A Constituição Federal de 1988, em seu artigo 52, XIII, prevê que "compete privativamente ao Senado Federal... dispor sobre sua polícia". Com base nesta previsão legal o Senado Federal regulamentou, em 05 de dezembro de 2002, através da resolução nº 59/2002, a Polícia do Senado Federal.

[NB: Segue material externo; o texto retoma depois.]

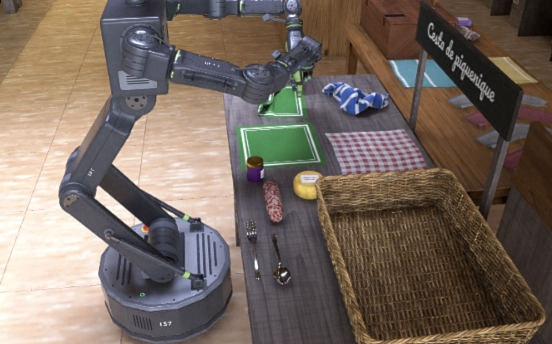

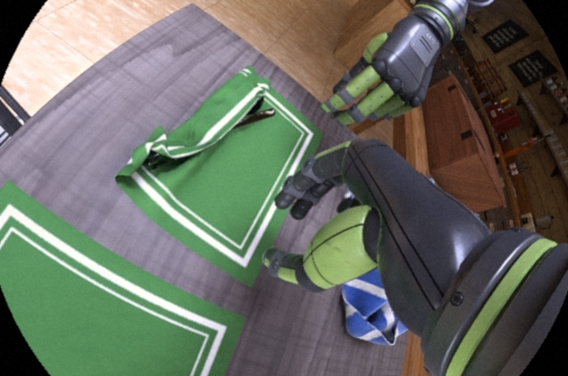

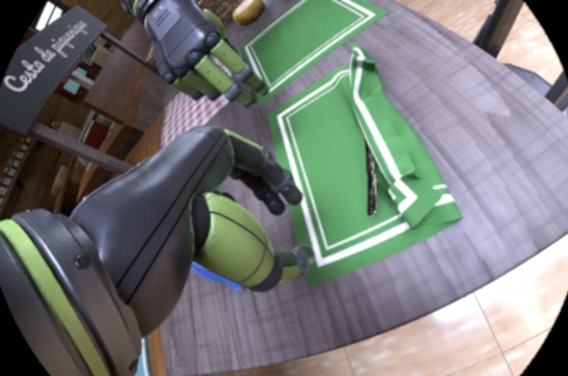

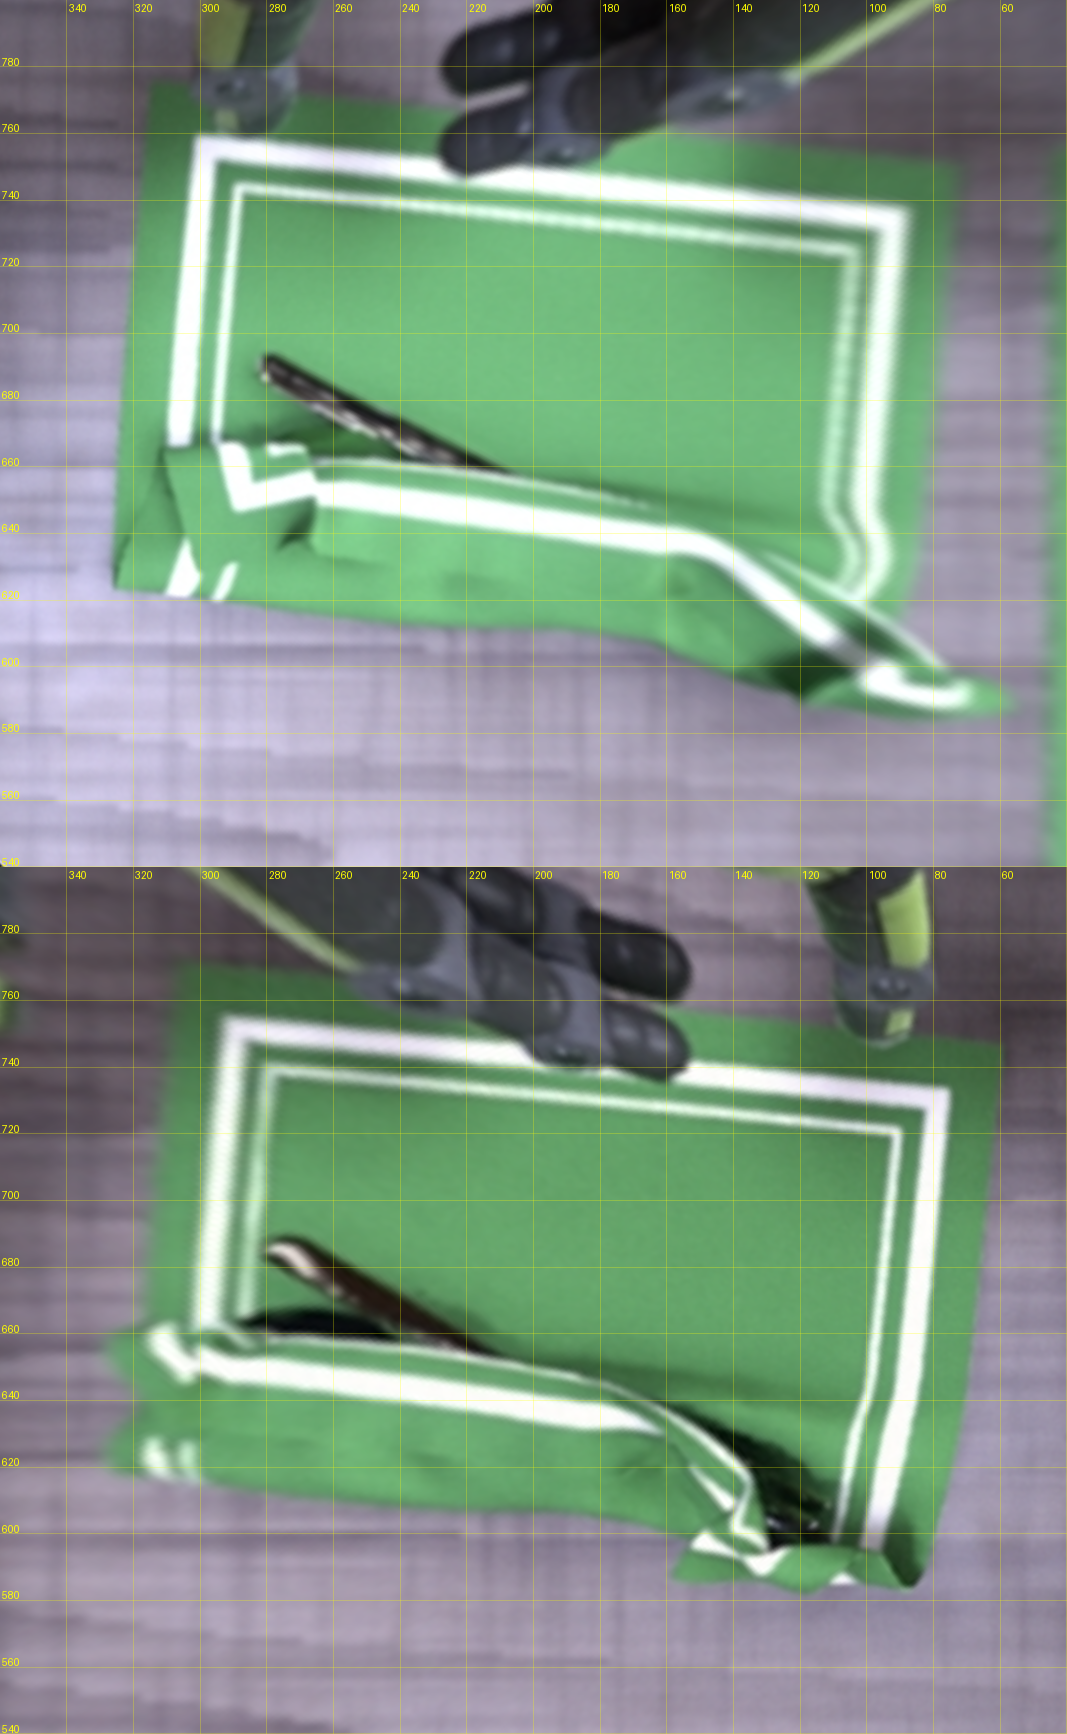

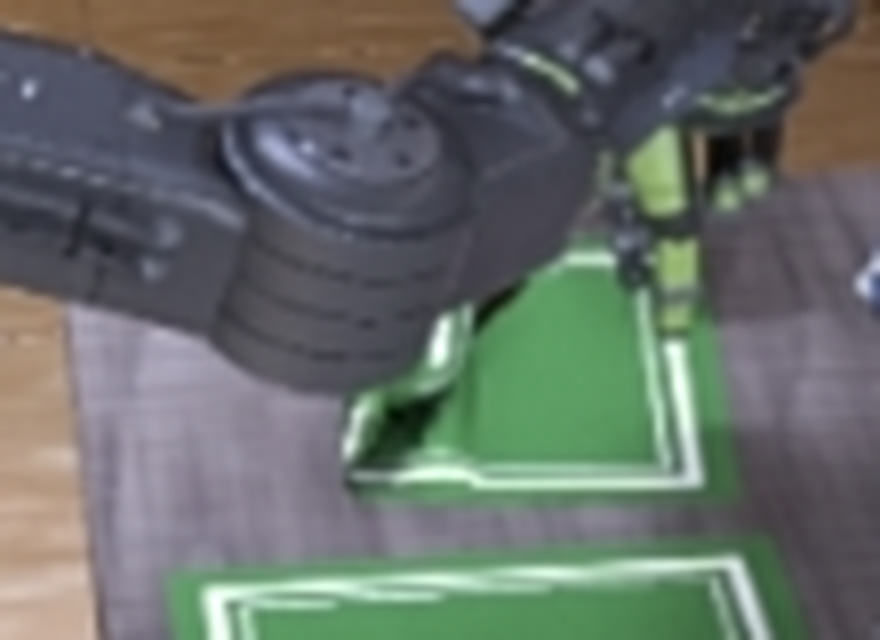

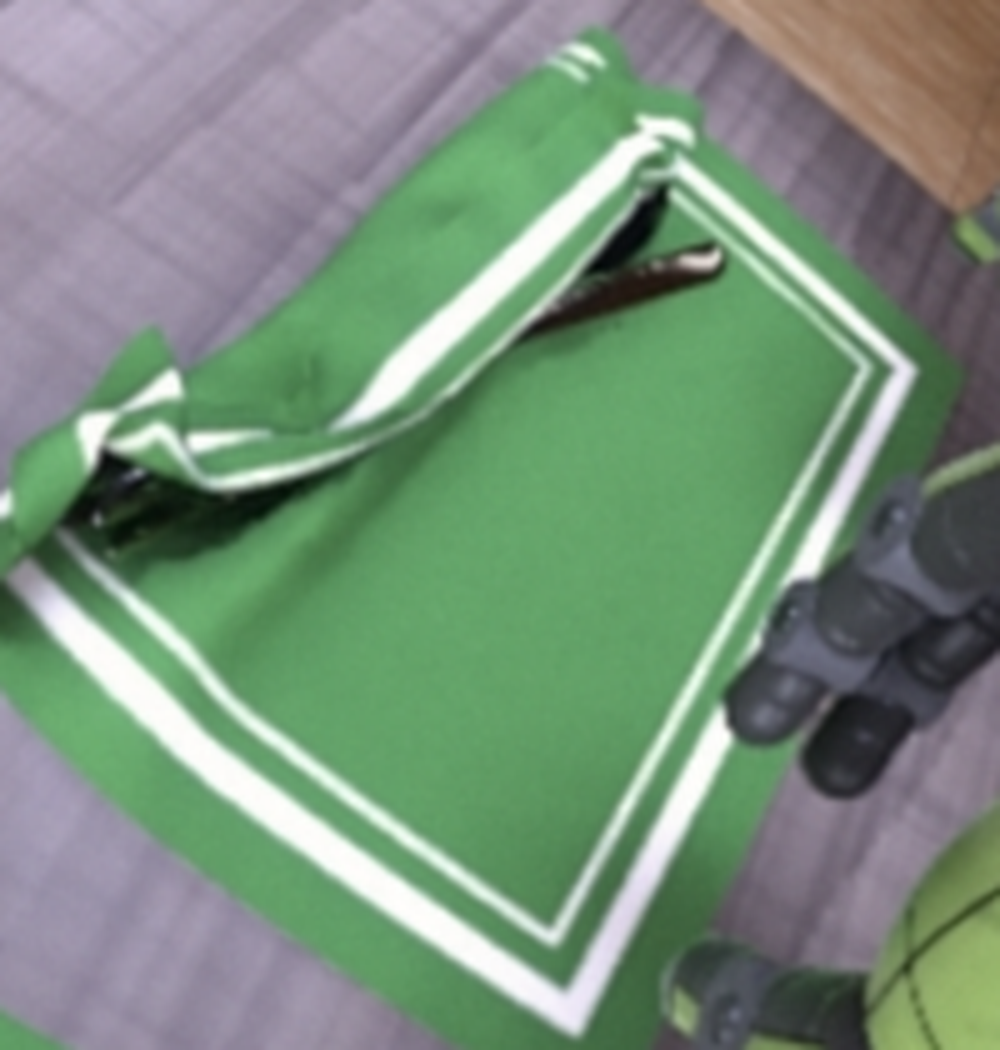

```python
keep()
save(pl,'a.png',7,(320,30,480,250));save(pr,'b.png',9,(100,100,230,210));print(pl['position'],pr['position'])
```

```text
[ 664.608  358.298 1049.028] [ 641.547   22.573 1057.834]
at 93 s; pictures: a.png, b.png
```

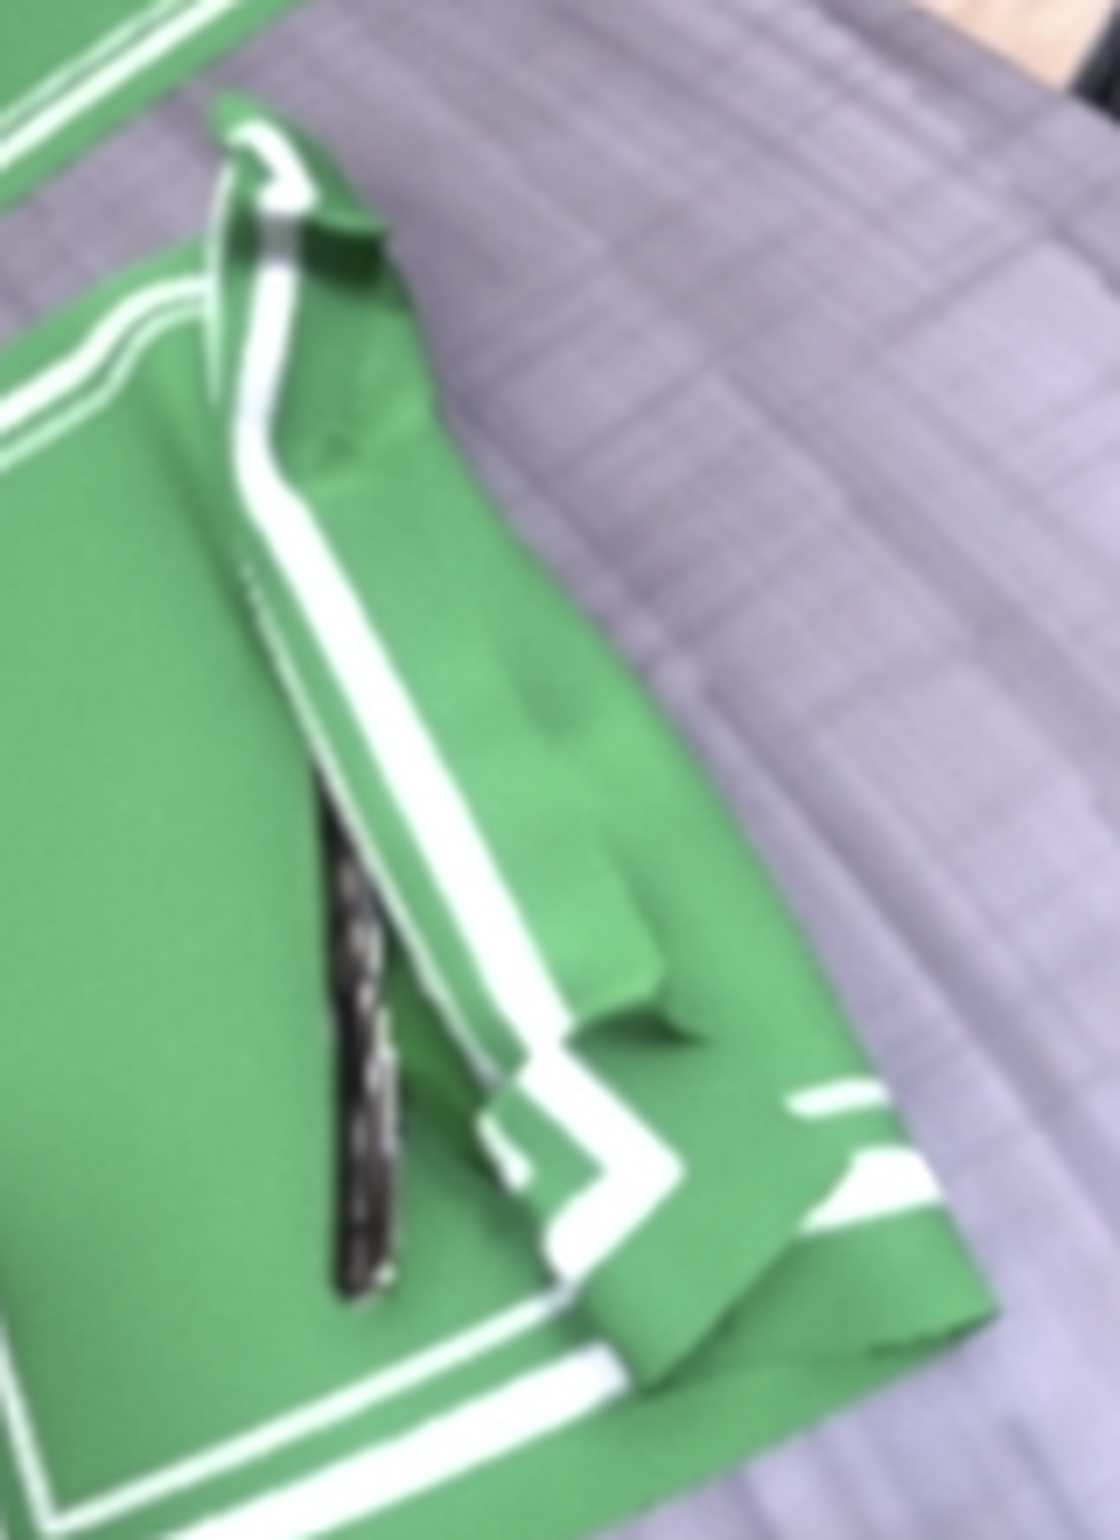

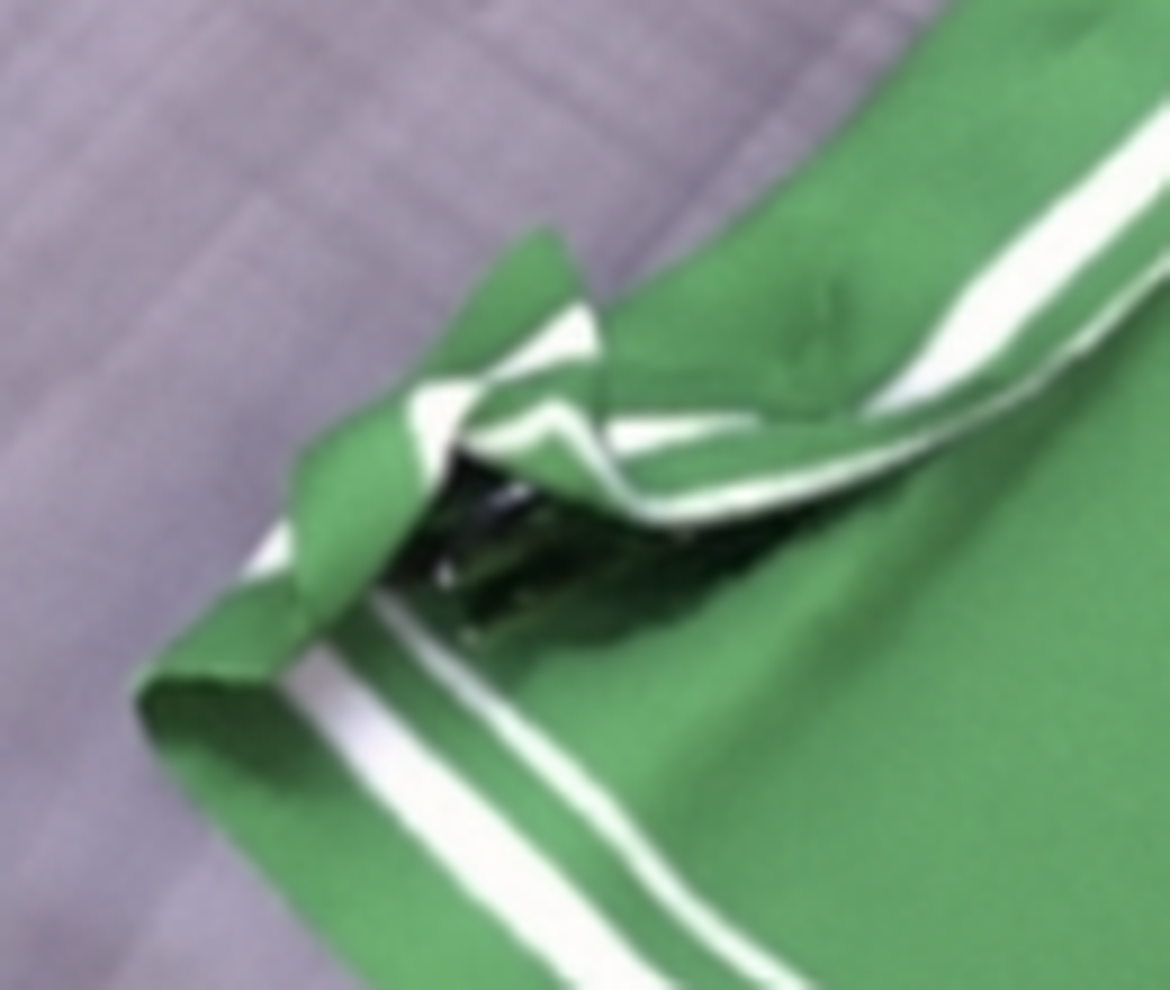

A previsão para a criação de uma polícia exclusiva para uma casa legislativa pode parecer uma inovação da Constituição Federal de 1988, porém uma análise mais profunda mostra que tal previsão já se encontra presente em nossa primeira constituição, a Constituição Política do Império do Brazil (25 de Março de 1824), quando trata do Poder Legislativo, em seu art. 21, citando a "polícia interior", tal previsão se repete em todas as outras constituições brasileiras, como podemos ver:

- Constituição da República dos Estados Unidos do Brasil (1891), art. 18, parágrafo único, "A cada uma das Câmaras compete:... regular o serviço de sua polícia interna".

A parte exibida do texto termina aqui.